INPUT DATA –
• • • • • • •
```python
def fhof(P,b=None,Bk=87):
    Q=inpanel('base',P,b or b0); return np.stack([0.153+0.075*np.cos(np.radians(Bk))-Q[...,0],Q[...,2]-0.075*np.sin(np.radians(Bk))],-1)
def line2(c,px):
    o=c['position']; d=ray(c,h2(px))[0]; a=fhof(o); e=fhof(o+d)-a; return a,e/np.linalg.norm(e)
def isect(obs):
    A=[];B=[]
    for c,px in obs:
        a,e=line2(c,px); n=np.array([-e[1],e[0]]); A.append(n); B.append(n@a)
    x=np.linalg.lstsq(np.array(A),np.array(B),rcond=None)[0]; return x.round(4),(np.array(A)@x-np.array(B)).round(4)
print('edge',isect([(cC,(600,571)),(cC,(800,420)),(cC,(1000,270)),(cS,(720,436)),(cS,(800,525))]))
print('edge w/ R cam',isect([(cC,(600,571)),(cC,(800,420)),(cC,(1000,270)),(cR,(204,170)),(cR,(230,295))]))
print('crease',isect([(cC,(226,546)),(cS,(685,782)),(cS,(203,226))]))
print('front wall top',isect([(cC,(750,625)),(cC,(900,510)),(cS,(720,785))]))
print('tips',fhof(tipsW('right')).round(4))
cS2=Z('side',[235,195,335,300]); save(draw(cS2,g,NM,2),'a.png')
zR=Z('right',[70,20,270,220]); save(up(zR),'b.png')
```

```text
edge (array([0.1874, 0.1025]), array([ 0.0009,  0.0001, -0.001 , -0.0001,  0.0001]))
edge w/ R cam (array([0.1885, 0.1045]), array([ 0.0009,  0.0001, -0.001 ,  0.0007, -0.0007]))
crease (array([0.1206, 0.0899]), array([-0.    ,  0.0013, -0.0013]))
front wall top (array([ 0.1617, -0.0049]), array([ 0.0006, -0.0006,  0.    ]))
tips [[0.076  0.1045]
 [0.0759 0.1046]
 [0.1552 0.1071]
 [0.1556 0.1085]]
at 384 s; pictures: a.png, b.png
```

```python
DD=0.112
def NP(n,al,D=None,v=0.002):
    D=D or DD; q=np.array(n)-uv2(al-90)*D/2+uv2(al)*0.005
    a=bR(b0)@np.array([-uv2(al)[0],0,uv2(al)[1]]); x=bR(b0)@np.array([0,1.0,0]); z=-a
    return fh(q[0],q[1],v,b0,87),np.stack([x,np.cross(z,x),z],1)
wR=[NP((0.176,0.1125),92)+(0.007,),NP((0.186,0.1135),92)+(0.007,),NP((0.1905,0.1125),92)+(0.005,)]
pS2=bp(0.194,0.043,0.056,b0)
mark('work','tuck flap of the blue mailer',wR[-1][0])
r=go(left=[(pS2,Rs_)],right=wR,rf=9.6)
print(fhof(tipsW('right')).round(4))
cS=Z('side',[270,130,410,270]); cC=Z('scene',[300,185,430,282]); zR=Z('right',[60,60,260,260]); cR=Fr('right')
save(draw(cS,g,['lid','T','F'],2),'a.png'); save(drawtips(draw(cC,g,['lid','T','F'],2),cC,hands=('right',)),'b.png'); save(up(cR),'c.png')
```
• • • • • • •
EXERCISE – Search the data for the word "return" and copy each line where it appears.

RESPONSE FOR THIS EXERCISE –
    Q=inpanel('base',P,b or b0); return np.stack([0.153+0.075*np.cos(np.radians(Bk))-Q[...,0],Q[...,2]-0.075*np.sin(np.radians(Bk))],-1)
    o=c['position']; d=ray(c,h2(px))[0]; a=fhof(o); e=fhof(o+d)-a; return a,e/np.linalg.norm(e)
    x=np.linalg.lstsq(np.array(A),np.array(B),rcond=None)[0]; return x.round(4),(np.array(A)@x-np.array(B)).round(4)
    return fh(q[0],q[1],v,b0,87),np.stack([x,np.cross(z,x),z],1)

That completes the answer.